他輕飄飄跳上去,一拉垂著的鐵鏈,鐵籃子就迅速像地底下沉去,到了地面上,牆面上又有一個機擴,他左轉五下,右轉四下,前面的石門又緩緩開啟,傳來湖水嘩嘩流動的聲音,他直接衝進去,此間正是關著“水鬼”水洞。
水洞空無一人,被切的整整齊齊的大粗鐵鏈就垂在冰冷的地面上。
他撿起切斷鐵鏈子的切口,細細的端詳了一會兒,沒有相當的功力是斬不斷鐵鏈子的。
是誰,帶走了“水鬼”?
他看著洞口流過的水,一個縱躍直接穿水而出,穿到了另一個暗道。
要不是有著大膽的逆向思維和絕對高超的武藝,誰會想到兩個暗道竟然是由湖水連線的呢?
他順著暗道慢慢的走著,好像在散步似的。
走到了暗道盡頭,他輕輕按了一下按鈕,牆面兩邊慢慢開啟。
二皇子府僻靜院落的房屋就出現在眼前,一桌一椅,一磚一瓦都是曾經熟悉的場景。
他默默的環視了一圈後,仔細看了看二皇子床榻上的被褥,走進床後面的暗道,緩緩關上了牆門。
此人從二皇子府的暗道劫走了“水鬼”。

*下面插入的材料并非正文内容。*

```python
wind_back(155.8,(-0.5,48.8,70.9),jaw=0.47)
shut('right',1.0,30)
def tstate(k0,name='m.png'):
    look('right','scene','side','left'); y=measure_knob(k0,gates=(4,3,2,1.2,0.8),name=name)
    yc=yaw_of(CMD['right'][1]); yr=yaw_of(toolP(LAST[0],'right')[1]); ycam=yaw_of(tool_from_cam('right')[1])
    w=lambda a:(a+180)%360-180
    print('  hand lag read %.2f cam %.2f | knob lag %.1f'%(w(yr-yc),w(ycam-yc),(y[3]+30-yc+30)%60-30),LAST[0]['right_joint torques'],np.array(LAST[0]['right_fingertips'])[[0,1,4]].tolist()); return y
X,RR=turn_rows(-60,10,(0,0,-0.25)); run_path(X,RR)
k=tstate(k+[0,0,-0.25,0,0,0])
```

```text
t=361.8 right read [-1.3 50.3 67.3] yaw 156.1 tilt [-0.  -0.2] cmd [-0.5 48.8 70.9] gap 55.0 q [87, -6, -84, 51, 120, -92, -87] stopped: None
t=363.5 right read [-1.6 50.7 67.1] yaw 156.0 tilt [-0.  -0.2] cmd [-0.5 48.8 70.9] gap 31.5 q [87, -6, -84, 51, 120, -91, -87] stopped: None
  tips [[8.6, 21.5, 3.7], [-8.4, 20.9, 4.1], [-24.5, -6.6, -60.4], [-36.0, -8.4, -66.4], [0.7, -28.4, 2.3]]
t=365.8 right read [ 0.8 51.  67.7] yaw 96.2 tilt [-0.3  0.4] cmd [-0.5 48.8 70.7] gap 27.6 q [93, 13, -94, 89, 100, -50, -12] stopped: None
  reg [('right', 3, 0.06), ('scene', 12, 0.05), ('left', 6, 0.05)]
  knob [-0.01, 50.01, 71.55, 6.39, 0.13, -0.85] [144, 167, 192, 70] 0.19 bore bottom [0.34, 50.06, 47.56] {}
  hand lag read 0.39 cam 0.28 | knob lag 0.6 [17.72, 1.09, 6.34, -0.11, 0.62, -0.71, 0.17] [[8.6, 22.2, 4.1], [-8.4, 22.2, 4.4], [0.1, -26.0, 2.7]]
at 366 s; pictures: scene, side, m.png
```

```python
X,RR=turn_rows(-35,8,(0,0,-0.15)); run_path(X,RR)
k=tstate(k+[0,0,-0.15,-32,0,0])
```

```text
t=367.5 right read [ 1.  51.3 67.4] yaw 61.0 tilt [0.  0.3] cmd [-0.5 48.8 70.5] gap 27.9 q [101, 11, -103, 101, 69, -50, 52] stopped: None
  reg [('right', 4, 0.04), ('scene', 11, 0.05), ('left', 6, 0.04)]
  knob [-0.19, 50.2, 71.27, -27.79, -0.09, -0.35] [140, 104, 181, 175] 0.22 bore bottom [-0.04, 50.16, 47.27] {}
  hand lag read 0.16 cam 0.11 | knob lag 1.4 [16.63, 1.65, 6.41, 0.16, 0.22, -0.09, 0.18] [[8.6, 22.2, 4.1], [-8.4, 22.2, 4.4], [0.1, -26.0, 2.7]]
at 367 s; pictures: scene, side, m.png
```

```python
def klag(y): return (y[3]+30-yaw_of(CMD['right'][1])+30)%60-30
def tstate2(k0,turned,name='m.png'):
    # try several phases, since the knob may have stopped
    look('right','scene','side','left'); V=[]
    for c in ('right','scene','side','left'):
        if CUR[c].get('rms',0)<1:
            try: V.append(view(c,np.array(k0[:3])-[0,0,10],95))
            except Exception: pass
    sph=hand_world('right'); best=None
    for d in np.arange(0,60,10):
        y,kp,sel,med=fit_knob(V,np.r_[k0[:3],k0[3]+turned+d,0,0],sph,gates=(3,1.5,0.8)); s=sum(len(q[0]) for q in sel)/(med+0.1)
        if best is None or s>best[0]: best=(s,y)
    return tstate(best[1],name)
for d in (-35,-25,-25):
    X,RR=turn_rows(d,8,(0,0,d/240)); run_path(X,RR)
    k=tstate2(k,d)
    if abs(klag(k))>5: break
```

不管是明亮的機廓也好,還是床榻上被褥疊放的位置也好,蛛絲馬跡中都顯示出了一個武力值超強的人劫走了“水鬼”。
這個世界上,武力值超強的就那麼幾個人。
會是誰?
最近大批的能人異士自擂臺比武起就齊聚金陽,他們的目的是什麼?誰會關注一個十幾年前的故人?雲翔還是榮無揚?
此時,蘇安遙葡萄莊園內,梨子匆忙來報,附耳稟報蘇安遙“水鬼”的異常。
蘇安遙站起來,讓其他人站好崗,自己直奔暗道而去。
“水鬼”在鐵欄裡慘聲厲叫,用牙咬鐵,用頭撞牆, 將屋內所有的東西砸了個稀巴爛,她扣著自己的胸膛,扣的鮮血淋漓,眼睛血紅血紅的就像一頭母獅子。
當她對上蘇安遙的眼睛的時候,她直接暴跳如雷,一伸手一陣凌厲的掌風就吸附過來,貌似蘇安遙就是那條魚,她現在要把蘇安遙捏在手裡,咔嚓咔嚓的咬著脖子吸血吃肉。
蘇安遙一揮衣袖將掌風擋過去,直接拍的“水鬼”一個翻滾,看著“水鬼”極其痛苦的模樣,蘇安遙想到了那個羊鬍子老怪物大夫,她一掌過去直接拍暈了水鬼。
金陽城的大街上靜悄悄的空無一人,老怪物羊鬍子正在自己的府裡不睡覺在神神叨叨的搗鼓著什麼藥材,看起來黑乎乎的,藍唧唧的,很噁心的樣子。
他正在全神貫注的搗藥,不時手舞足蹈的仰天長笑幾番,冷不丁後面有人說,“老怪物,好久不見。”
啊,凌厲的響聲直衝雲霄,驚得外面的幾隻烏鴉撲稜稜撲稜稜的呱呱叫著飛跑了。